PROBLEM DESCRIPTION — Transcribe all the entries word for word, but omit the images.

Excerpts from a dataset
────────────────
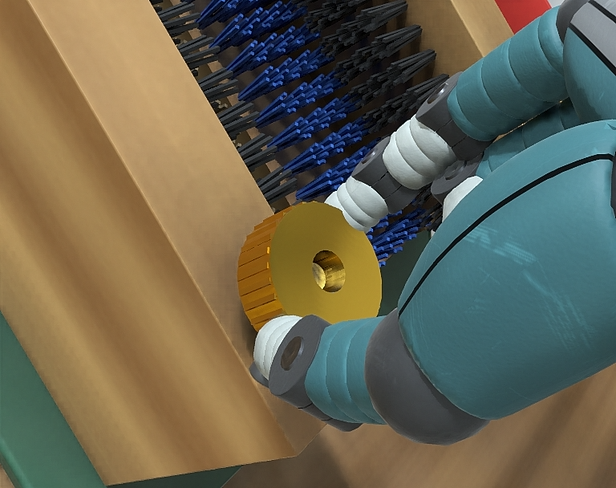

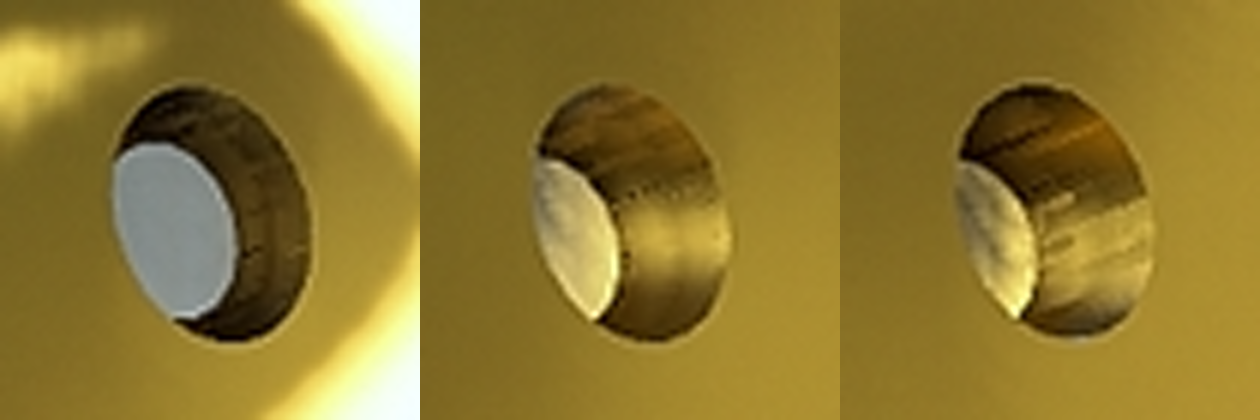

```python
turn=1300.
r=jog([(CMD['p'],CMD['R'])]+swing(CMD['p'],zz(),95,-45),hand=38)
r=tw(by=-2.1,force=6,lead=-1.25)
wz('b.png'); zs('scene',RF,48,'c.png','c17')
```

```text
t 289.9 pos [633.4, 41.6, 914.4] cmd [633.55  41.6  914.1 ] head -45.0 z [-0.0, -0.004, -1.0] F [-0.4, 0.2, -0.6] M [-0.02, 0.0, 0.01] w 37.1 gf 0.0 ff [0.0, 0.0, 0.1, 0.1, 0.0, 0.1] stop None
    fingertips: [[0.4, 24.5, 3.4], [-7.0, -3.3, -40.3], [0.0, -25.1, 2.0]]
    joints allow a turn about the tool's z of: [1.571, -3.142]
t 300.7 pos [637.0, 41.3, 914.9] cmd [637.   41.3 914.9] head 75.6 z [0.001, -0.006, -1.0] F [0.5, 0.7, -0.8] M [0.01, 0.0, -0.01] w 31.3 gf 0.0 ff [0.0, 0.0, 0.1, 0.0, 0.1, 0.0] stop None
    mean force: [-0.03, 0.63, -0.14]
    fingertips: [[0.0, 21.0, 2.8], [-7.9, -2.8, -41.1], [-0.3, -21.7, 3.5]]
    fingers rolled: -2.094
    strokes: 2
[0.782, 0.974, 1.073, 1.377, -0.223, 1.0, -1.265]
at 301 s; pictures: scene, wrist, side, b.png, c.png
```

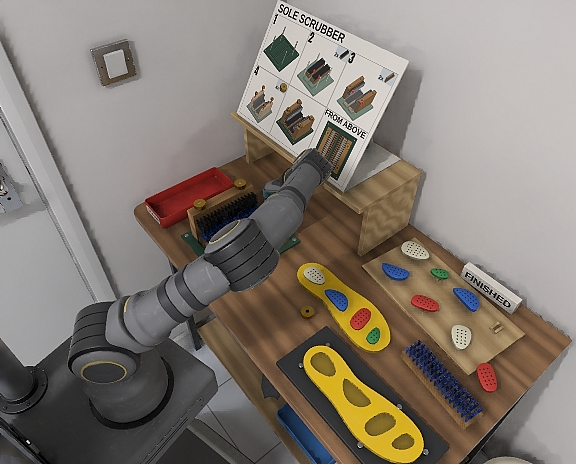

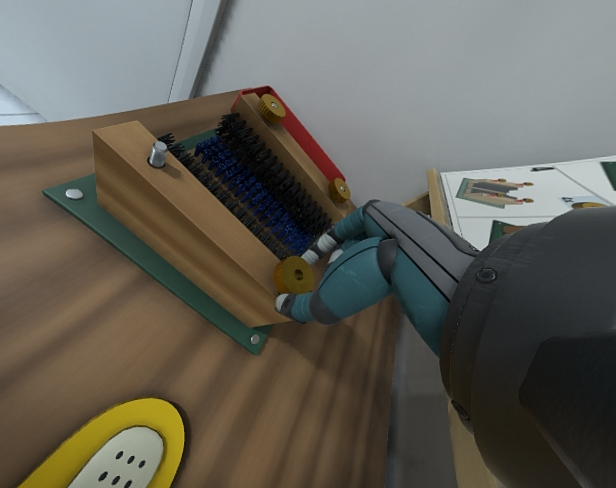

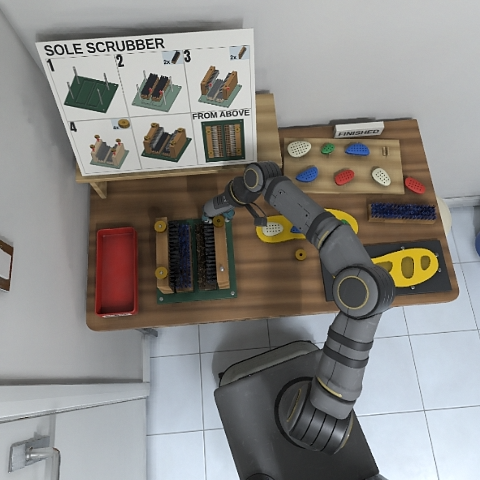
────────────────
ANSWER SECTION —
```python
turn=1300.
r=jog([(CMD['p'],CMD['R'])]+swing(CMD['p'],zz(),95,-45),hand=38)
r=tw(by=-2.1,force=6,lead=-1.25)
wz('b.png'); zs('scene',RF,48,'c.png','c17')
```

```text
t 289.9 pos [633.4, 41.6, 914.4] cmd [633.55  41.6  914.1 ] head -45.0 z [-0.0, -0.004, -1.0] F [-0.4, 0.2, -0.6] M [-0.02, 0.0, 0.01] w 37.1 gf 0.0 ff [0.0, 0.0, 0.1, 0.1, 0.0, 0.1] stop None
    fingertips: [[0.4, 24.5, 3.4], [-7.0, -3.3, -40.3], [0.0, -25.1, 2.0]]
    joints allow a turn about the tool's z of: [1.571, -3.142]
t 300.7 pos [637.0, 41.3, 914.9] cmd [637.   41.3 914.9] head 75.6 z [0.001, -0.006, -1.0] F [0.5, 0.7, -0.8] M [0.01, 0.0, -0.01] w 31.3 gf 0.0 ff [0.0, 0.0, 0.1, 0.0, 0.1, 0.0] stop None
    mean force: [-0.03, 0.63, -0.14]
    fingertips: [[0.0, 21.0, 2.8], [-7.9, -2.8, -41.1], [-0.3, -21.7, 3.5]]
    fingers rolled: -2.094
    strokes: 2
[0.782, 0.974, 1.073, 1.377, -0.223, 1.0, -1.265]
at 301 s; pictures: scene, wrist, side, b.png, c.png
```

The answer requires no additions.